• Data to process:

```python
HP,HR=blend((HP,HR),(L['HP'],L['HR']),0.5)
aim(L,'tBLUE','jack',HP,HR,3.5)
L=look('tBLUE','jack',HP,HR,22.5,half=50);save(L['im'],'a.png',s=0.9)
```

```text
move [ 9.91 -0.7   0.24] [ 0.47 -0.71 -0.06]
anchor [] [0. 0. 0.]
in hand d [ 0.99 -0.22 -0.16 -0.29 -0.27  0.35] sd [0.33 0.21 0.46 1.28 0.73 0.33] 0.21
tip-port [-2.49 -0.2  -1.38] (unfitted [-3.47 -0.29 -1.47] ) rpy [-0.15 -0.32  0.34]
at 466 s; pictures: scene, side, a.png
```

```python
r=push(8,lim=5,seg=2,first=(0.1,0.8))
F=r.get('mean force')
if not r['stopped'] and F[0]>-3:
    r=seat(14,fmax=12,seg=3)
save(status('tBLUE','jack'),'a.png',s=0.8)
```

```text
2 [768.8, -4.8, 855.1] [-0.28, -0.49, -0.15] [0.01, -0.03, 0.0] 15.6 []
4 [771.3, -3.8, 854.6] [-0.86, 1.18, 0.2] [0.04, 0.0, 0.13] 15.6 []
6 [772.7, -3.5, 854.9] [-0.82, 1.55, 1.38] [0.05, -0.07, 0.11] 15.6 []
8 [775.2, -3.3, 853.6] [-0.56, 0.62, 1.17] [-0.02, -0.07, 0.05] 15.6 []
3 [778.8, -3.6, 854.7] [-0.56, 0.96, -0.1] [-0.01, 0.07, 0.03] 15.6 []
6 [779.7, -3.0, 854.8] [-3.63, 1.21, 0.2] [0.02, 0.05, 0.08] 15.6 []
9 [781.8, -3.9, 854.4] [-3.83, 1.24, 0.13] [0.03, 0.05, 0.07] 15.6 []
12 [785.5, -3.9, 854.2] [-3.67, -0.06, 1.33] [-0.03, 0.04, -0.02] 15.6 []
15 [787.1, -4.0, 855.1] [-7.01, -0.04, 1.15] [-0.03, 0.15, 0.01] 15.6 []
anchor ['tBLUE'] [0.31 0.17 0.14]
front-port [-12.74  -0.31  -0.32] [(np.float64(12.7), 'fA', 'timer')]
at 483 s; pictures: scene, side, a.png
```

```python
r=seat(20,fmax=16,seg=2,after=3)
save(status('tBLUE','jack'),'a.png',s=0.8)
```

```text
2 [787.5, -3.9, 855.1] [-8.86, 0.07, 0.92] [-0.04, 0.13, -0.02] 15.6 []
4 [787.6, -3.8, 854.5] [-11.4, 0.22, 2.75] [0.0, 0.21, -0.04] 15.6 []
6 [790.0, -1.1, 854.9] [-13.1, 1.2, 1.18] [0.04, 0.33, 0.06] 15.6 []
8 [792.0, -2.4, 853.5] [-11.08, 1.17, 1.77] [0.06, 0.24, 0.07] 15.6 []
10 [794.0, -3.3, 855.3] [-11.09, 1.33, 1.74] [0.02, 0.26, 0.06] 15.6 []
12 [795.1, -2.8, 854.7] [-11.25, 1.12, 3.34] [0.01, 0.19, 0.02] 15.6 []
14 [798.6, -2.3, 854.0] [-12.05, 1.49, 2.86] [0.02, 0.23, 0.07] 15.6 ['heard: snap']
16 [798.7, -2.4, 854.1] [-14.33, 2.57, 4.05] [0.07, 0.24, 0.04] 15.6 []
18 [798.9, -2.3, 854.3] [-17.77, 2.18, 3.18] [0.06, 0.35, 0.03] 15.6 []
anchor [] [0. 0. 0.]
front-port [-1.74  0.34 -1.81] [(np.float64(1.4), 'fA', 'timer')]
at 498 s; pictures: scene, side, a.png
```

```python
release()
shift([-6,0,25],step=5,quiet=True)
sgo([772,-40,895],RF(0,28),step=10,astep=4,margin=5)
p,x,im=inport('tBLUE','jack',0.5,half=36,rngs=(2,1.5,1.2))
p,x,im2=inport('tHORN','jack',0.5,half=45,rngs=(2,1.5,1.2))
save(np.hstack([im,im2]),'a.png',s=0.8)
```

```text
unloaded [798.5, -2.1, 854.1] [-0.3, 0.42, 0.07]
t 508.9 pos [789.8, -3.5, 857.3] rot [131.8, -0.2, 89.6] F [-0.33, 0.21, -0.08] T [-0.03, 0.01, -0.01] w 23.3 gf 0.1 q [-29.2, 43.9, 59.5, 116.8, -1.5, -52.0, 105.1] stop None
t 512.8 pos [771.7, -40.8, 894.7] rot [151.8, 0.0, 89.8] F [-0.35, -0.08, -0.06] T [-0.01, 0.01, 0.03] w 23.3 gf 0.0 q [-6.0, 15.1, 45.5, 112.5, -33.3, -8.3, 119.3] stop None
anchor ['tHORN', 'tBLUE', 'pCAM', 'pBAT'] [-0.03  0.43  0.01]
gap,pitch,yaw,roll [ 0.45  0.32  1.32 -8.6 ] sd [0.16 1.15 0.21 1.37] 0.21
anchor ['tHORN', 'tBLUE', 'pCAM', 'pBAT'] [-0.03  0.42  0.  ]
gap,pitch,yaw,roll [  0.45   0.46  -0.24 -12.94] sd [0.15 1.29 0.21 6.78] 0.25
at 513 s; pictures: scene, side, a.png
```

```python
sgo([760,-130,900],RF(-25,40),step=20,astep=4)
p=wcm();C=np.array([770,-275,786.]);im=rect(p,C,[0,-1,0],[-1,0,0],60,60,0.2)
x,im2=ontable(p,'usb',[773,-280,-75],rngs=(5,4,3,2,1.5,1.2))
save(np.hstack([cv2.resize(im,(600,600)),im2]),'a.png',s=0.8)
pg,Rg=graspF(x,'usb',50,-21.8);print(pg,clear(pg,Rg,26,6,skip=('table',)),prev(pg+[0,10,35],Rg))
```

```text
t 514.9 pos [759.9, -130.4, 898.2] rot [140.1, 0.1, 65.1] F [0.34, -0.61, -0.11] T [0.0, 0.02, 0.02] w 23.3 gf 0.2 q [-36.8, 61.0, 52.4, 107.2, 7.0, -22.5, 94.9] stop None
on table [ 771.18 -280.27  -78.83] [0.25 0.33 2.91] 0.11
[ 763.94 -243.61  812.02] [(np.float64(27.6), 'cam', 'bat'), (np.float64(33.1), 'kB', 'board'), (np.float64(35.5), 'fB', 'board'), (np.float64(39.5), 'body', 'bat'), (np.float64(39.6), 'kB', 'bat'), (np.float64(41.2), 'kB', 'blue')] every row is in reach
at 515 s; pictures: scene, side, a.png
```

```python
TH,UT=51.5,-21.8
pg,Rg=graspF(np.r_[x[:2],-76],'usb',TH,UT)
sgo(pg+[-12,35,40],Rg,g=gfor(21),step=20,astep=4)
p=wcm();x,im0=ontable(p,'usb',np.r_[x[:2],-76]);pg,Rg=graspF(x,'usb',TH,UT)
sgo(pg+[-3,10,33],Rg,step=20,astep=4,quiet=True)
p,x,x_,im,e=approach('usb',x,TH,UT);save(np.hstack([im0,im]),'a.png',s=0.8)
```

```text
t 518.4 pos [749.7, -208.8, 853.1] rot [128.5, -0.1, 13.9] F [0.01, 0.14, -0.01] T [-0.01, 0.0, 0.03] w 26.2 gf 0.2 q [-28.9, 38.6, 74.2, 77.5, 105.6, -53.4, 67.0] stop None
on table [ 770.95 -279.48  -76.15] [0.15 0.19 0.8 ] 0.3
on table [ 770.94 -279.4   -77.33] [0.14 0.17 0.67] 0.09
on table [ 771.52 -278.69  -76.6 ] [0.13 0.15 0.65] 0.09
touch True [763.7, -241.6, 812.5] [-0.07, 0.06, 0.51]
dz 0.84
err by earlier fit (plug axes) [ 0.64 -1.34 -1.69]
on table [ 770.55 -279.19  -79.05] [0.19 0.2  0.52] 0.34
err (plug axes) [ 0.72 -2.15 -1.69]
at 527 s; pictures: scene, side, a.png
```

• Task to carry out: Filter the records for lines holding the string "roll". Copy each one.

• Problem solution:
gap,pitch,yaw,roll [ 0.45  0.32  1.32 -8.6 ] sd [0.16 1.15 0.21 1.37] 0.21
gap,pitch,yaw,roll [  0.45   0.46  -0.24 -12.94] sd [0.15 1.29 0.21 6.78] 0.25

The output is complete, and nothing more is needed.